Por decirlo de una manera legible, el problema global de nuestra sociedad, aquel que la ha llevado al grado de decadencia ética y moral por el que atraviesa en la actualidad, es consecuencia directa de la mala formación moral de los individuos concretos que la componen, y esto, a su vez, es el reflejo del sometimiento de éstos a lo que emana de la hermenéutica de sentido consumista/capitalista. Contra esto, ciertamente, poco o nada puede hacer el método científico per se.
Contra esto solo la lucha revolucionaria, activa y constante, puede aportar alguna solución que, a su vez, sirva de base para la construcción de una nueva ética que resulte antagónica a la ética que actualmente se impone como mayoritaria.
La conciencia puramente empirista ha fracasado, y por más que se quiera tratar de resucitarla solo traería consigo nuevos fracasos. La revolución ilustrada que abrió el camino a la implantación de los valores liberales en las sociedades occidentales, más que una verdadera revolución que apostara por el cambio social y la abolición de los privilegios clasistas, fue la consolidación de la innegable toma de poder que la burguesía mercantilista venía llevando a cabo desde el renacimiento, o, lo que es lo mismo, fue la regularización del status de poderoso y privilegiado para el burgués, pero no para las clases más bajas de la sociedad. La revolución ilustrada, esa que se presentó como el avance de toda la humanidad hacia la igualdad, la justicia y la fraternidad, en realidad, y como no podía ser de otra manera al estar inseparablemente vinculada al progreso y desarrollo del modo de producción capitalista, no supuso, finalmente, más que el paso del antiguo régimen a la dictadura de la burguesía. Así comenzó el desarrollo pleno de la ilustración y su modernidad, y así hemos llegado a la situación nefasta en la que vivimos en la actualidad.
Una situación que solo podremos superar mediante nuestra implicación activa en  la lucha revolucionaria, por un lado, así como, simultáneamente, haciendo de la empatía -con el dolor y el sufrimiento ajeno, por muy alejado que pueda estar de nosotros- una forma de vida.
Si para que la mentalidad ética de los individuos pueda verse modificada y pueda girar hacia una ética de tipo socialista, en lugar de estar basada en la actual ética de tipo consumista/capitalista, se requieren previas modificaciones en la estructura económica que sirve de base a la sociedad, deviniendo con ello, al menos a nivel lógico/discursivo, en una aparente contradicción imposible de superar, en la empatía podemos buscar y encontrar, ya desde nuestra misma posición existencial actual, argumentos que nos sirvan para avanzar en tal proceso, pues la necesidad y urgencia de una sociedad socialista brota de ella como la flor brota desde su semilla con ayuda de la tierra donde hace sostenerse a sus raíces.

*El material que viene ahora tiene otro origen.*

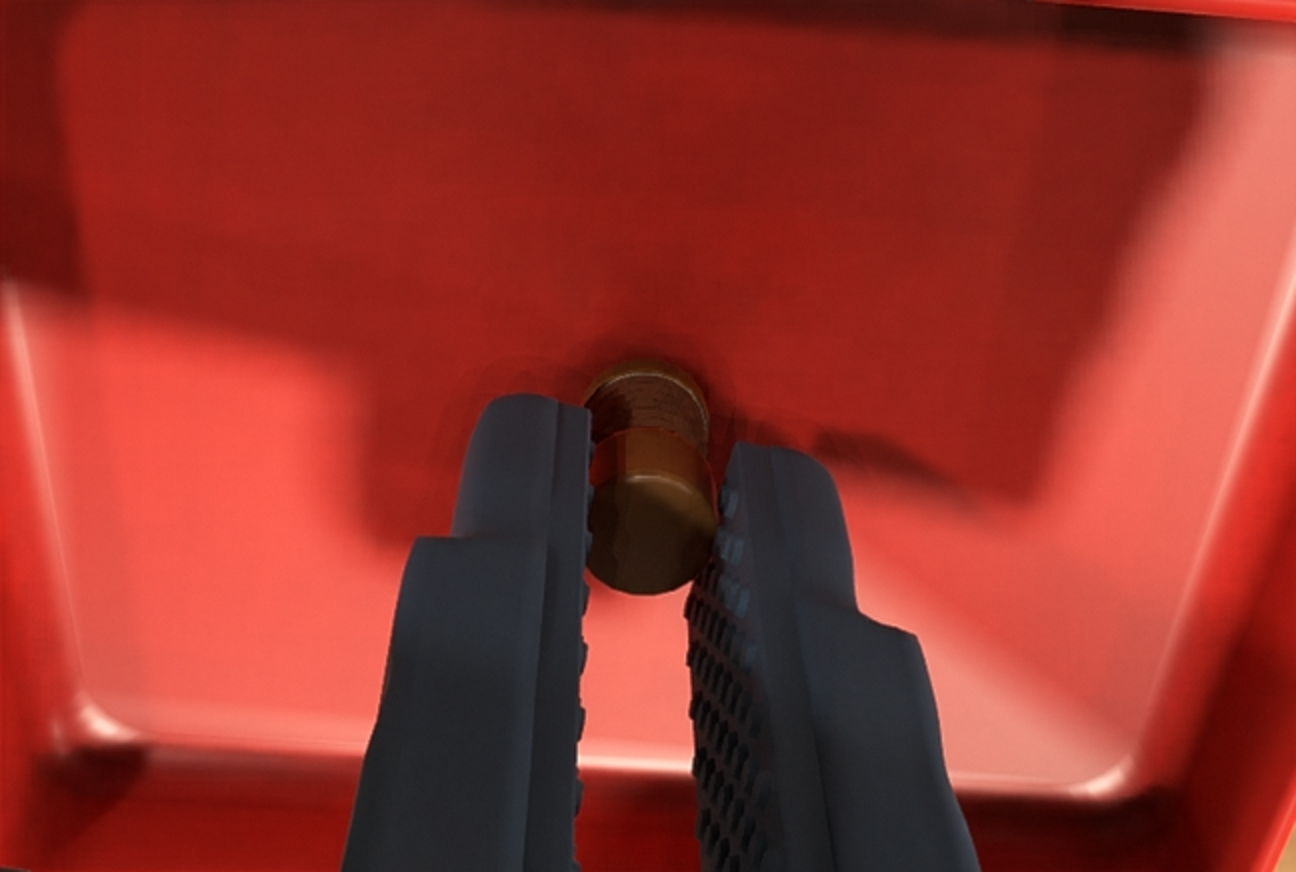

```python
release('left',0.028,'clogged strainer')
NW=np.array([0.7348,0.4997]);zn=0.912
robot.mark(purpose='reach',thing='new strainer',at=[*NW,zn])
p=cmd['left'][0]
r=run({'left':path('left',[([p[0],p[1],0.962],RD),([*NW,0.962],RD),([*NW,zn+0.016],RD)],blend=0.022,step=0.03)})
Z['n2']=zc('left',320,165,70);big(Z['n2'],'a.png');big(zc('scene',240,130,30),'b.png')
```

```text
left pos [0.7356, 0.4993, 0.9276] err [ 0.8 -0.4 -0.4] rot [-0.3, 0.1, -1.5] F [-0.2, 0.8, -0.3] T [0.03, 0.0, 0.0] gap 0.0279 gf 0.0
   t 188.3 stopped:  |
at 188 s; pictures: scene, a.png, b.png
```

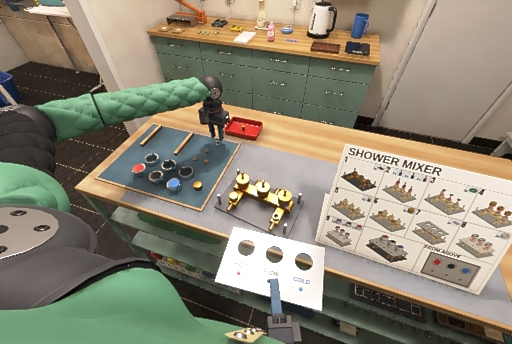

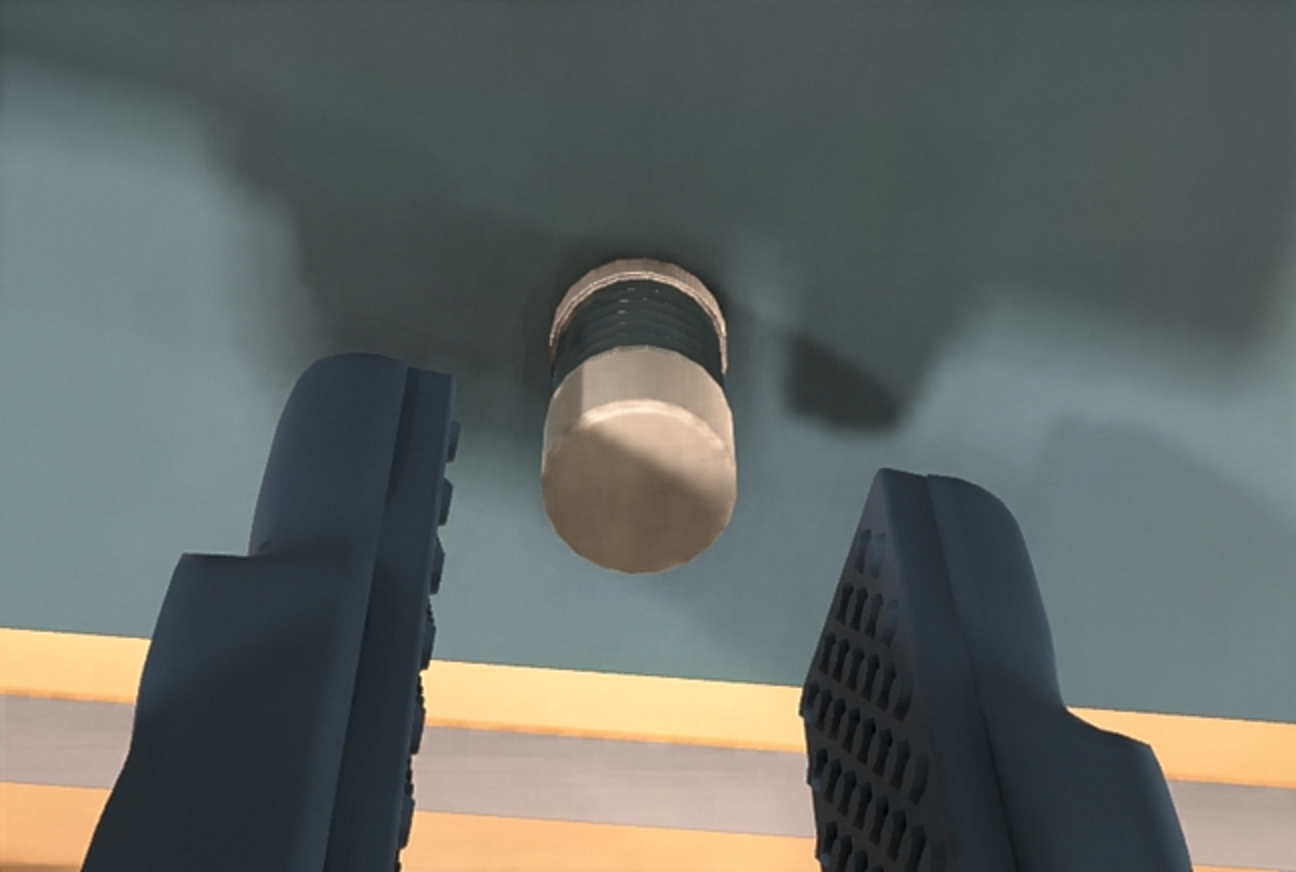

Empatía y utopía, vistas desde una perspectiva de sentido de la vida, desde una visión panorámica vinculada a una hermenéutica de sentido cualquiera, son palabras sinónimas. La empatía nos enseña que es necesario luchar por la utopía, y la utopía nos hace ver, a través de ello, que no es más que una proyección, a futuro, del reino de la empatía. 
Hagamos de la empatía el centro de nuestra hermenéutica de sentido, al menos hasta que sea la propia estructura económica de la sociedad la que nos imponga al global de la ciudadanía la hegemonía del ser comunista como hermenéutica de sentido capaz de satisfacer a la perfección todas las exigencias, en el plano de lo material, de esa estructura económica basada en la inexistencia de explotación del hombre por el hombre, en la propiedad colectiva de los medios de producción, en la cooperación mutua, en la solidaridad, y, en definitiva, en la verdadera producción, que no debe ser solo de bienes materiales, sino también de auténtica igualdad y genuina  justicia social: La sociedad sin clases, el comunismo.
Empatía o barbarie.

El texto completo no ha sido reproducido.